Estamos haciendo funambulismo, equilibrios en la cuerda floja. No hace tanto— bueno, ya treinta años!— admiraba a un chalado francés, en el acto de cruzar el espacio en la cúspide entre mis Torres Gemelas ( R.I.P.) en Nueva York, caminando sobre una cuerda. Funanbulismo del bueno, en el mejor escenario posible; perfecto, sin previo anuncio (muera la publicidad!), o como diría la llorada revista humorística “La Codorniz” ( nunca supe el porqué del título): “Donde no hay publicidad, resplandece la verdad”. El colmo, de momento, es el ‘texting’, ahí si que me planto (por cuanto tiempo?)…Esos “gilis” afanándose con los dedos sobre una más de esas cajitas, en plena calle, absortos y casi fuera de la realidad, mandando importantes mensajes a otros “gilis” que están, quién sabe dónde, para recibirlos.

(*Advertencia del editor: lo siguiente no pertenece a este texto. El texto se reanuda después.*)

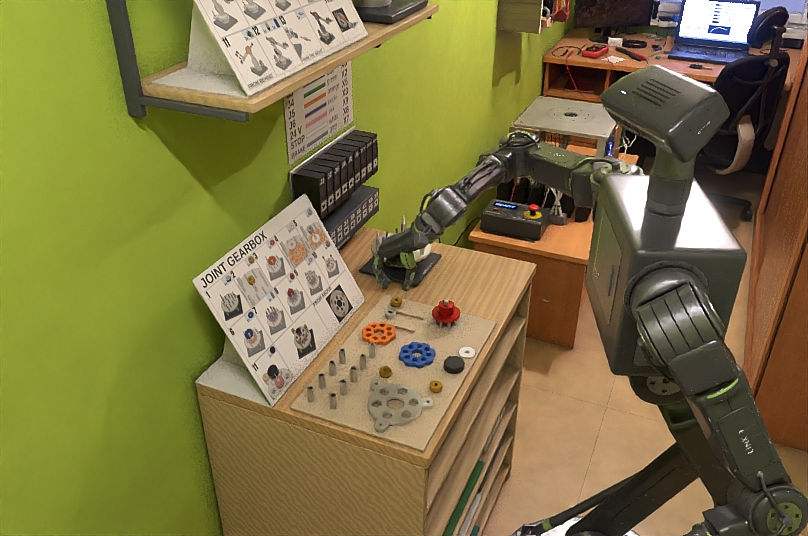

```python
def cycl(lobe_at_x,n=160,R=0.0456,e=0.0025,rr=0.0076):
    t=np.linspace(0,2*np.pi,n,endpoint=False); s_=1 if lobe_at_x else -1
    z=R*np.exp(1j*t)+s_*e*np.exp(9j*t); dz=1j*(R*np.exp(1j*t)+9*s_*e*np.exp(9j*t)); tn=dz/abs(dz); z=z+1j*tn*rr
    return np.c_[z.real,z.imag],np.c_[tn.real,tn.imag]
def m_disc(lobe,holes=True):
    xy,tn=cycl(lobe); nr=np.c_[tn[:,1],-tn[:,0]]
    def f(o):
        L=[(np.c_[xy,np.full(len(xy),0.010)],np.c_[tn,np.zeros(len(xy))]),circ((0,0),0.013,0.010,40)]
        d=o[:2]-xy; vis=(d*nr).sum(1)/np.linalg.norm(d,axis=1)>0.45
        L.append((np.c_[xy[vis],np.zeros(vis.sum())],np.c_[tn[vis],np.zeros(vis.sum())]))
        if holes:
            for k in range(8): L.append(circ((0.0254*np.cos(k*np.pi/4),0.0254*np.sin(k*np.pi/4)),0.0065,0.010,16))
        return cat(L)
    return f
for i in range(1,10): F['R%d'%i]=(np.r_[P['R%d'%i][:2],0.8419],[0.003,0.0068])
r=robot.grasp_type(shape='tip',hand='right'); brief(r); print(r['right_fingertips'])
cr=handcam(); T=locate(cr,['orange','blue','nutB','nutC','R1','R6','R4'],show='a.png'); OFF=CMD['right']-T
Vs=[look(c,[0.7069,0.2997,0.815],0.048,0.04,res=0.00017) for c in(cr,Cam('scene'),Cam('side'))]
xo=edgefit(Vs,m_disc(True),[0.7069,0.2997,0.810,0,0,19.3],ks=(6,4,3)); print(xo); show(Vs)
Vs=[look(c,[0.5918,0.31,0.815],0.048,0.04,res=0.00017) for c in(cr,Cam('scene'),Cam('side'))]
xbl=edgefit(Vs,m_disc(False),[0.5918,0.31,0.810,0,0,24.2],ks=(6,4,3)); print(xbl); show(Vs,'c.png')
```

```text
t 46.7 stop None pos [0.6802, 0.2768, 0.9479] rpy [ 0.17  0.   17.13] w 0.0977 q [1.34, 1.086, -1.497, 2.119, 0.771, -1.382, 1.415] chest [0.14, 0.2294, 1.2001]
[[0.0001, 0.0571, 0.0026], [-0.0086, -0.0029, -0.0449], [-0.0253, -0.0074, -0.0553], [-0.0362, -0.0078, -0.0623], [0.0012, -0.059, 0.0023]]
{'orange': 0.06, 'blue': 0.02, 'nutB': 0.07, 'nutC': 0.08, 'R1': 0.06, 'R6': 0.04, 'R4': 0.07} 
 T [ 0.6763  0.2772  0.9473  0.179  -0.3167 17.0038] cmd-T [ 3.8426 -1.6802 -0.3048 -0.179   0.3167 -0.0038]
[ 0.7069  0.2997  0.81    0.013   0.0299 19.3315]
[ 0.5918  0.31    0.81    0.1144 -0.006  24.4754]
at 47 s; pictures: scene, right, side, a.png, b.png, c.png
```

Y uno se pregunta: a que tanto mensaje? Y tanta llamadita de teléfono? Para decirse qué? De repente, todo el mundo tiene algo que decirse y no pueden esperar ni un minuto para decirlo. Muchos de ellos son los mismos que, hace menos de diez años, no tenían esos aparatitos y, por lo tanto, no tenían nada que decir. Y la publicidad–-supongo–- pagando, o cobrando por todo, es decir, dinero tirado inútilmente al éter. Aún puedo recordar, con una sonrisa sarcástica, como la del gato Garfield (quien le iba a decir al Presidente Garfield que iban a poner su nombre a un gato de tiras cómicas) que yo tuve uno de los primeros “beeper” que salieron al mercado, un antiguo socio me lo dió para controlarme. Al dia siguiente, sonaba demasiado, lo tiré al rio en un descuido por mi parte, que pena!

De aquella fausta manera, perdí una inmejorable ocasión de uncirme al carro triunfal de la electrónica. Sin embargo, no es “odio” todo lo que reluce(!?) Y, posiblemente, he sido uno de los primeros españoles conectados al Internet. Lo que se va por lo que se viene, mis manias son todas muy selectivas. Eso si, al teléfono…que le den por el auricular. El simple sonido de tono y llamada tiene la virtud de ponerme del “yeyuno” y hasta creo que me cambia el humor. En cualquier caso, números, cifras, códigos…estamos invadidos. Ah! Para los curiosos, que siempre los hay (y que no falten) los números, las cifras y las letras del título de este escrito son…el número de serie e identificacion de la botella de Coca-Cola que me estoy bebiendo. Ay, Señor!